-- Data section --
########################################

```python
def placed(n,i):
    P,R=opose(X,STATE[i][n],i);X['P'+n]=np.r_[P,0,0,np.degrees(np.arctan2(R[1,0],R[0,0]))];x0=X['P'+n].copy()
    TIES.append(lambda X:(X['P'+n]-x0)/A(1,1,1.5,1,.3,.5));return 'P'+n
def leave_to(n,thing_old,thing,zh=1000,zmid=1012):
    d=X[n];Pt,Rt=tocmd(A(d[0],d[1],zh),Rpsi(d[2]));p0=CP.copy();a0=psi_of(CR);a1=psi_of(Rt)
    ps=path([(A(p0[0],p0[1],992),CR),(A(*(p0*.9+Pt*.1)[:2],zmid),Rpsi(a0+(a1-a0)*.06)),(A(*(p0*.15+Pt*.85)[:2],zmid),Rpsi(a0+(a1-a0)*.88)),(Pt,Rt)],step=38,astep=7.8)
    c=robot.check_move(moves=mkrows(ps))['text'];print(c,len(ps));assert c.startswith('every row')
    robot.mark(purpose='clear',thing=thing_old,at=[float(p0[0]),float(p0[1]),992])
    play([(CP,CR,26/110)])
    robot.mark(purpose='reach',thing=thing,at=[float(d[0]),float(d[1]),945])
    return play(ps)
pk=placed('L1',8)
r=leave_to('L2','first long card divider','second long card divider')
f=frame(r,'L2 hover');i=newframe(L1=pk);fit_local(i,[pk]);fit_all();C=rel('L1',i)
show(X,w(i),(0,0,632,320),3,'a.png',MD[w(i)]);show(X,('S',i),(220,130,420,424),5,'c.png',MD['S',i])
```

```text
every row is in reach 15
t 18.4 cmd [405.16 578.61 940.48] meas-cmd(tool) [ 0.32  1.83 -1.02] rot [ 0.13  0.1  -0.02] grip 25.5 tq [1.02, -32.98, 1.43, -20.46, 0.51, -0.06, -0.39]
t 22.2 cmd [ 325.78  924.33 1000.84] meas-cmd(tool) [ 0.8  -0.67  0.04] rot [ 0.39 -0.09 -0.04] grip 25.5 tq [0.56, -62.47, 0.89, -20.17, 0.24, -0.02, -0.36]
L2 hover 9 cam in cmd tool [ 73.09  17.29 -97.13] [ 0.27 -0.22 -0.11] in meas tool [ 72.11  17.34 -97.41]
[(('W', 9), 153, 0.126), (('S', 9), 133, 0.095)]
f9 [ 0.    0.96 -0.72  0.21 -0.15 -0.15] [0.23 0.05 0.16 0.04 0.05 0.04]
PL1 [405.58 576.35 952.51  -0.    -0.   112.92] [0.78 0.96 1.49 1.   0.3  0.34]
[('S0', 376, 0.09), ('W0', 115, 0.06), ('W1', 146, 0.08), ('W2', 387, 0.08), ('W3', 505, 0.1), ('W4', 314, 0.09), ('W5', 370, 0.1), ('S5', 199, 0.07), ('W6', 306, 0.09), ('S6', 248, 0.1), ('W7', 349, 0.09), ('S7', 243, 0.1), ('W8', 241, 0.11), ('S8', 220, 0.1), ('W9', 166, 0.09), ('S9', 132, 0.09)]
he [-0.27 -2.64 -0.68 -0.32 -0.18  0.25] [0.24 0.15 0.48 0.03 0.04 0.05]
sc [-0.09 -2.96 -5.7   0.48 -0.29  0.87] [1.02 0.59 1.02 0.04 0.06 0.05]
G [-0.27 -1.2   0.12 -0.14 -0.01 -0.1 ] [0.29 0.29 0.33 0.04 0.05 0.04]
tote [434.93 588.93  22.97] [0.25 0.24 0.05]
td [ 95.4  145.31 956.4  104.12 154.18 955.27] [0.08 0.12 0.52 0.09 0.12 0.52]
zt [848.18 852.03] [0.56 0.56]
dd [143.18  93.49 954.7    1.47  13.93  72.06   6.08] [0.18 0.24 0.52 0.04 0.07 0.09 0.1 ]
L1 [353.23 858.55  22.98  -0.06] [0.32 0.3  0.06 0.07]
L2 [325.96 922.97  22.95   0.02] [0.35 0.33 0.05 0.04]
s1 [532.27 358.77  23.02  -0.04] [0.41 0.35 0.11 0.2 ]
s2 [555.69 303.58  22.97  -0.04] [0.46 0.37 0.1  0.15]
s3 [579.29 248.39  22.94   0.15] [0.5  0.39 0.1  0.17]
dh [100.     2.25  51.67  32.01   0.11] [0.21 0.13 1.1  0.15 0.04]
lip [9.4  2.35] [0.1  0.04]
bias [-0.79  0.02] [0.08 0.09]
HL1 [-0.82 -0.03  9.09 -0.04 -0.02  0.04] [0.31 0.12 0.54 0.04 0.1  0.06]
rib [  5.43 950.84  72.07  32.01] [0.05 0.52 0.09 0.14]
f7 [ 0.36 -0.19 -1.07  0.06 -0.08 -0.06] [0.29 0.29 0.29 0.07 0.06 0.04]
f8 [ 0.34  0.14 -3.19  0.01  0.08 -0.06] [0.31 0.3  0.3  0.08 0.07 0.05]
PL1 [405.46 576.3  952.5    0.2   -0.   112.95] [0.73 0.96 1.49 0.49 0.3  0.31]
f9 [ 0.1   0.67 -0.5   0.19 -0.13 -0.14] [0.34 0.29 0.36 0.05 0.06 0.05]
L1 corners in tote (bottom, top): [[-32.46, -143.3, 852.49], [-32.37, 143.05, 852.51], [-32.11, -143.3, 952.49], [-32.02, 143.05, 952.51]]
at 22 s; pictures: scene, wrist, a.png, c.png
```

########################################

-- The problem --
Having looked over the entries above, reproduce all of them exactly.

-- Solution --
```python
def placed(n,i):
    P,R=opose(X,STATE[i][n],i);X['P'+n]=np.r_[P,0,0,np.degrees(np.arctan2(R[1,0],R[0,0]))];x0=X['P'+n].copy()
    TIES.append(lambda X:(X['P'+n]-x0)/A(1,1,1.5,1,.3,.5));return 'P'+n
def leave_to(n,thing_old,thing,zh=1000,zmid=1012):
    d=X[n];Pt,Rt=tocmd(A(d[0],d[1],zh),Rpsi(d[2]));p0=CP.copy();a0=psi_of(CR);a1=psi_of(Rt)
    ps=path([(A(p0[0],p0[1],992),CR),(A(*(p0*.9+Pt*.1)[:2],zmid),Rpsi(a0+(a1-a0)*.06)),(A(*(p0*.15+Pt*.85)[:2],zmid),Rpsi(a0+(a1-a0)*.88)),(Pt,Rt)],step=38,astep=7.8)
    c=robot.check_move(moves=mkrows(ps))['text'];print(c,len(ps));assert c.startswith('every row')
    robot.mark(purpose='clear',thing=thing_old,at=[float(p0[0]),float(p0[1]),992])
    play([(CP,CR,26/110)])
    robot.mark(purpose='reach',thing=thing,at=[float(d[0]),float(d[1]),945])
    return play(ps)
pk=placed('L1',8)
r=leave_to('L2','first long card divider','second long card divider')
f=frame(r,'L2 hover');i=newframe(L1=pk);fit_local(i,[pk]);fit_all();C=rel('L1',i)
show(X,w(i),(0,0,632,320),3,'a.png',MD[w(i)]);show(X,('S',i),(220,130,420,424),5,'c.png',MD['S',i])
```

```text
every row is in reach 15
t 18.4 cmd [405.16 578.61 940.48] meas-cmd(tool) [ 0.32  1.83 -1.02] rot [ 0.13  0.1  -0.02] grip 25.5 tq [1.02, -32.98, 1.43, -20.46, 0.51, -0.06, -0.39]
t 22.2 cmd [ 325.78  924.33 1000.84] meas-cmd(tool) [ 0.8  -0.67  0.04] rot [ 0.39 -0.09 -0.04] grip 25.5 tq [0.56, -62.47, 0.89, -20.17, 0.24, -0.02, -0.36]
L2 hover 9 cam in cmd tool [ 73.09  17.29 -97.13] [ 0.27 -0.22 -0.11] in meas tool [ 72.11  17.34 -97.41]
[(('W', 9), 153, 0.126), (('S', 9), 133, 0.095)]
f9 [ 0.    0.96 -0.72  0.21 -0.15 -0.15] [0.23 0.05 0.16 0.04 0.05 0.04]
PL1 [405.58 576.35 952.51  -0.    -0.   112.92] [0.78 0.96 1.49 1.   0.3  0.34]
[('S0', 376, 0.09), ('W0', 115, 0.06), ('W1', 146, 0.08), ('W2', 387, 0.08), ('W3', 505, 0.1), ('W4', 314, 0.09), ('W5', 370, 0.1), ('S5', 199, 0.07), ('W6', 306, 0.09), ('S6', 248, 0.1), ('W7', 349, 0.09), ('S7', 243, 0.1), ('W8', 241, 0.11), ('S8', 220, 0.1), ('W9', 166, 0.09), ('S9', 132, 0.09)]
he [-0.27 -2.64 -0.68 -0.32 -0.18  0.25] [0.24 0.15 0.48 0.03 0.04 0.05]
sc [-0.09 -2.96 -5.7   0.48 -0.29  0.87] [1.02 0.59 1.02 0.04 0.06 0.05]
G [-0.27 -1.2   0.12 -0.14 -0.01 -0.1 ] [0.29 0.29 0.33 0.04 0.05 0.04]
tote [434.93 588.93  22.97] [0.25 0.24 0.05]
td [ 95.4  145.31 956.4  104.12 154.18 955.27] [0.08 0.12 0.52 0.09 0.12 0.52]
zt [848.18 852.03] [0.56 0.56]
dd [143.18  93.49 954.7    1.47  13.93  72.06   6.08] [0.18 0.24 0.52 0.04 0.07 0.09 0.1 ]
L1 [353.23 858.55  22.98  -0.06] [0.32 0.3  0.06 0.07]
L2 [325.96 922.97  22.95   0.02] [0.35 0.33 0.05 0.04]
s1 [532.27 358.77  23.02  -0.04] [0.41 0.35 0.11 0.2 ]
s2 [555.69 303.58  22.97  -0.04] [0.46 0.37 0.1  0.15]
s3 [579.29 248.39  22.94   0.15] [0.5  0.39 0.1  0.17]
dh [100.     2.25  51.67  32.01   0.11] [0.21 0.13 1.1  0.15 0.04]
lip [9.4  2.35] [0.1  0.04]
bias [-0.79  0.02] [0.08 0.09]
HL1 [-0.82 -0.03  9.09 -0.04 -0.02  0.04] [0.31 0.12 0.54 0.04 0.1  0.06]
rib [  5.43 950.84  72.07  32.01] [0.05 0.52 0.09 0.14]
f7 [ 0.36 -0.19 -1.07  0.06 -0.08 -0.06] [0.29 0.29 0.29 0.07 0.06 0.04]
f8 [ 0.34  0.14 -3.19  0.01  0.08 -0.06] [0.31 0.3  0.3  0.08 0.07 0.05]
PL1 [405.46 576.3  952.5    0.2   -0.   112.95] [0.73 0.96 1.49 0.49 0.3  0.31]
f9 [ 0.1   0.67 -0.5   0.19 -0.13 -0.14] [0.34 0.29 0.36 0.05 0.06 0.05]
L1 corners in tote (bottom, top): [[-32.46, -143.3, 852.49], [-32.37, 143.05, 852.51], [-32.11, -143.3, 952.49], [-32.02, 143.05, 952.51]]
at 22 s; pictures: scene, wrist, a.png, c.png
```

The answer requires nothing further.